If one of Terunyan’s residents died naturally, his body was covering with a white cloth.

held in a ceremony, and then placed without being bury under a large tree namely Taru Menyan, in a location namely Sema Wayah.

However, if the cause of death is unnatural, such as due to an accident, suicide, or  victim of murder .

The body will place in a location namely Sema Bantas.

Meanwhile, to bury babies and small children, or residents who are adults but single, they will  place in Sema Muda (Miarta Yasa House)

The explanation as to why the corpses which  laid neatly in the sema (grave) did not cause any odor even though naturally.

But the decomposition of the corpses happens, due to the Taru Menyan tree, which can emit a fragrant smell and is able to neutralize the stench of corpses.

Taru means tree, while incense means fragrant.

This Taru incense tree only grows in this area.

Be Tarumenyan which later became better known as Terunyan which to believe to be the origin of the name of the village.

5. Brobosan – Java

source : Pondok Pesantren Sidogiri

Brobosan tradition is a ritual performing by the Javanese people when a relative or family dies.

In this ritual, the family will walk under the coffin.

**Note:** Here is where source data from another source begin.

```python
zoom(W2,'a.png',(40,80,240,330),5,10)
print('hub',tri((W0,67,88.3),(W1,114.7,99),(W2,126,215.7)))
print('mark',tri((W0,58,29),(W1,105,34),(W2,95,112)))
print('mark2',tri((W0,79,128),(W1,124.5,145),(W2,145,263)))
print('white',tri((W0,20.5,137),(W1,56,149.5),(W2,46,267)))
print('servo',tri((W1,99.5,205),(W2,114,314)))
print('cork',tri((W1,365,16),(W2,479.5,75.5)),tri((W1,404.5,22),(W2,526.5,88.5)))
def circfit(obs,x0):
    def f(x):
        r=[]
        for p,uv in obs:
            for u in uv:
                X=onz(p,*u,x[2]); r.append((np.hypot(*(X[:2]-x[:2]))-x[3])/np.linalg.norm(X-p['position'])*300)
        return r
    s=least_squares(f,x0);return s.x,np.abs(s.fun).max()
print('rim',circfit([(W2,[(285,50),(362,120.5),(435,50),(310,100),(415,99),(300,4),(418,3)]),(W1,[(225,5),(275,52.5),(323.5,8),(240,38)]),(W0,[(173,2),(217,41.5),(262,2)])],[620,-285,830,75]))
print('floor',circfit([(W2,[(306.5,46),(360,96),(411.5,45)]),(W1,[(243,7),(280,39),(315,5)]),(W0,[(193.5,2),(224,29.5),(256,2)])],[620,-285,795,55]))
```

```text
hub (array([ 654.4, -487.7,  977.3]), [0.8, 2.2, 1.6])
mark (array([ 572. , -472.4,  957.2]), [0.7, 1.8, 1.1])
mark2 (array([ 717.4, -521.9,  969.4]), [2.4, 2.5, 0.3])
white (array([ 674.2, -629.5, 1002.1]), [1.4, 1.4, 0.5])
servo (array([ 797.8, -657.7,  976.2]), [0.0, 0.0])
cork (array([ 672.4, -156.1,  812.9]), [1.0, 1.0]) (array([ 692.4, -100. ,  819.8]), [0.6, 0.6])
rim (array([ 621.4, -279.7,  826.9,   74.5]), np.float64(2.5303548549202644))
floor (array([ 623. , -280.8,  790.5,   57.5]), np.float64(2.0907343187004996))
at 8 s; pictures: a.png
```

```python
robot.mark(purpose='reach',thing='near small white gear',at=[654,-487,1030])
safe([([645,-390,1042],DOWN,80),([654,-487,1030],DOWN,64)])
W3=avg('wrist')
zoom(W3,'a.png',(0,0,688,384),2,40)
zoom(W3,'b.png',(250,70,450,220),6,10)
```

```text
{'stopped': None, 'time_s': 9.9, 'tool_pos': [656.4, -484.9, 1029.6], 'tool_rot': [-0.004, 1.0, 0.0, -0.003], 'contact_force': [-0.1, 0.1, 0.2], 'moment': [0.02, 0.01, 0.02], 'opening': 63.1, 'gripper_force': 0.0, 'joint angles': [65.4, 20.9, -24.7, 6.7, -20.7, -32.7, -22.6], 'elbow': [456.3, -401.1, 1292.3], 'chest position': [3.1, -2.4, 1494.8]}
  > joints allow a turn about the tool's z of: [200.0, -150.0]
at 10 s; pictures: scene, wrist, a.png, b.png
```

Brobosan means ‘breaking through’, which is alternating three times under a coffin that is being lift up high.

Starting from the right, to the left, forward, until back to the right.

Relatives and neighbors will help prepare ubo rampe, food in offerings.

After the ubo rampe already done, there will be a speech from the representative of the family.

This traditional ceremony ritual is officially in the front yard of the late’s house before the body is sent to the funeral.

The implementation has done by the closest family, and led by the eldest male family member.

This tradition is closely relate to the wisdom of the Javanese, which refers to a filial attitude towards their parents or ancestors.

Closest families, such as children and grandchildren, do wasteful based on the Javanese proverb “mikul dhuwue mendhem jero” which means always upholding and remembering the services of people who have passed away.